O filme, que resgata o Thor tal como os fãs o conhecem nos quadrinhos quando Stan Lee puxou o personagem para debaixo de seu guarda-chuva, nos introduz à mitologia nórdica própria dos personagens. Filho de Odin (aqui interpretado por um Anthony Hopkins cansado o suficiente para o papel de rei em dias de repasse de trono) e irmão de Loki (Tom Hiddleston), Thor é o loiro bruta-montes que, tão grande e perfeito que é, não merece o título de homem-armário, mas sim de homem-closet. Interpretado pelo gigante e bem-nascido Chris Hemsworth (1,91m e 0% de gordura corporal), Thor nos convence tanto no papel do rapaz mimado, quanto no momento do príncipe exilado.
Herdeiro direto ao trono de Asgard, ele é afeito a uma boa briga quando munido de seu martelo Mjolnir (não tente pronunciar) e, cego de orgulho, não percebe que perde a confiança de seu pai, o Rei Odin, quando provoca uma possível nova guerra com os Gigantes de Gelo de Jotunheim. Resumindo: Sem tempo ou paciência para as crises de menino brigão de Thor, e sob o pretexto do sábio que tudo antecipa, Odin envia seu filho predileto à Midgard, popularmente conhecida como o planeta Terra, lugar certo para ele ficar de castigo.
E aí começamos a ver um filme entrecortado em dois espaços que se desencaixam na ilha de edição: o primeiro com as cenas dos terráqueos gente-boa e engraçados, e o segundo dos embates teatrais no olimpo nórdico e dourado de Asgard. Branagh se mostra particularmente interessado nesse segundo território, coloca a câmera em diagonal, faz precisas marcações de cena, capricha na dramaticidade. Peca quando não dá a mesma atenção a nós, mortais, aqui personificados na lente cor de caramelo de Natalie Portman, a Jane Foster no papel da cientista sensual com camisa de flanela. E por vários momentos nos sentimos tão deslocados do filme quanto Thor em seus primeiros minutos na Terra.

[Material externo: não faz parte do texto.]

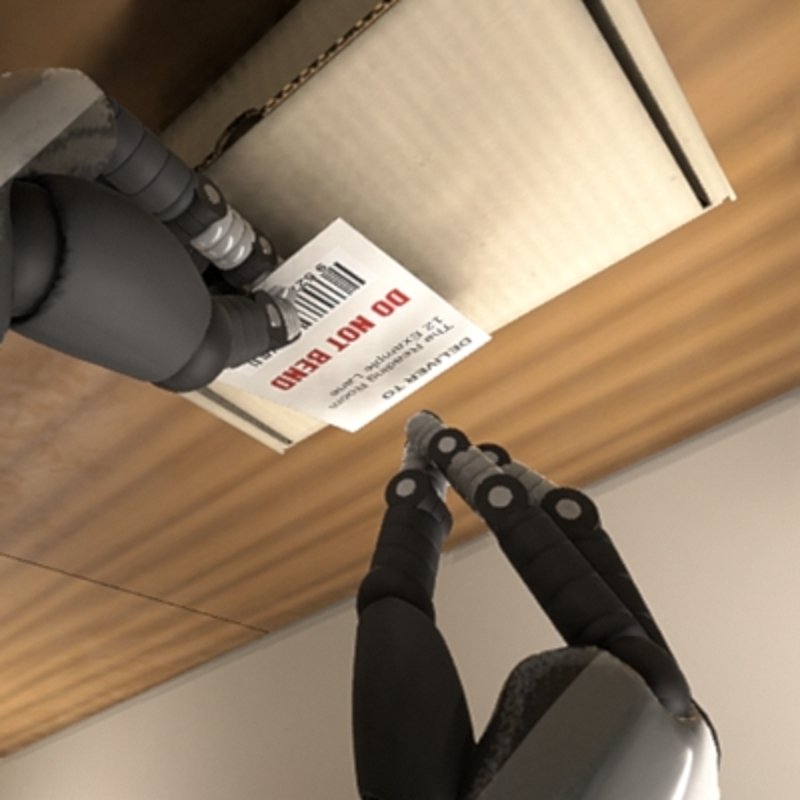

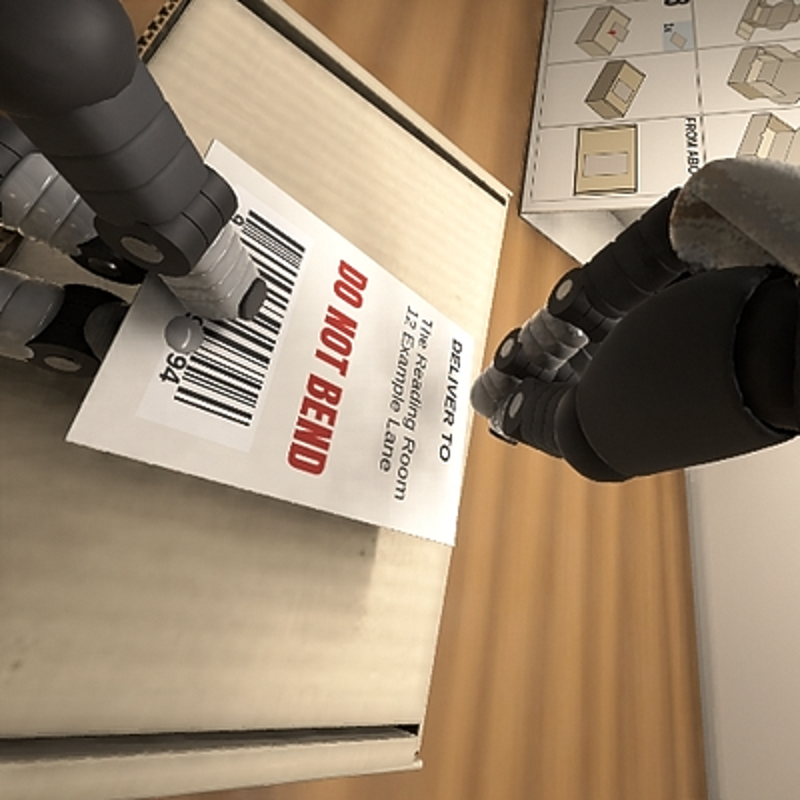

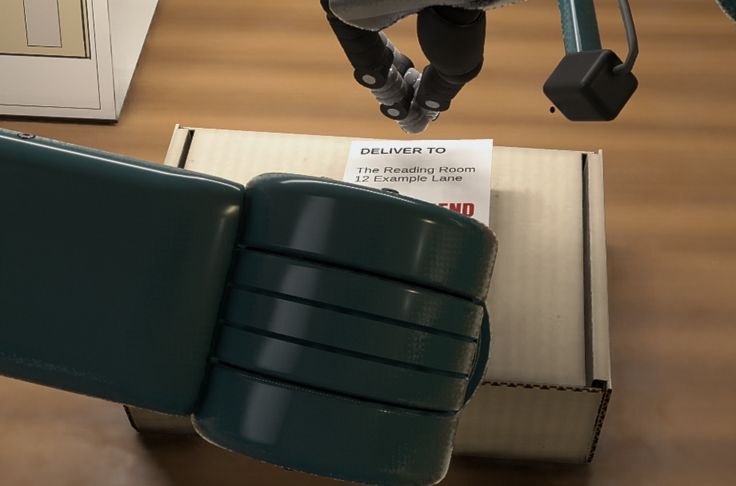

O vai-e-vem entre Shakespeare e Stan Lee esgota um pouco. O Papa é pop, mas nem tanto. Vale lembrar também que, em semana de casamento real, essa nossa proximidade com a hierarquia feudal não deve ser assim tão fora de sincronia.
Importante notar, porém, que todos os méritos do filme, além da escolha perfeita de Hemsworth para o papel-título, acontecem porque o diretor sabe explorar esse verve explosiva de seus personagens quase vikings. O martelo todo-poderoso do personagem cumpre sua função de arma de destruição em massa, o balé bélico funciona na medida que dá para manipular os personagens de computação gráfica e nossos tímpanos sentem a pressão.
Ok, alguns efeitos especiais deixam a desejar - ah sim, o cinema industrial da computação gráfica nos deixou exigente com esse tipo de artifício (?) narrativo -, mas no grosso dá pra dizer que os efeitos preenchem as lacunas quando o roteiro entra em descompasso, algo que não é assim tão raro.
E aos que vão ficar sentados esperando a sempre aguardada "cena do próximo capítulo" típica dos filmes de super-heróis, só um recado: espere mais atenção em Os Vingadores para personagens pouco explorados em Thor.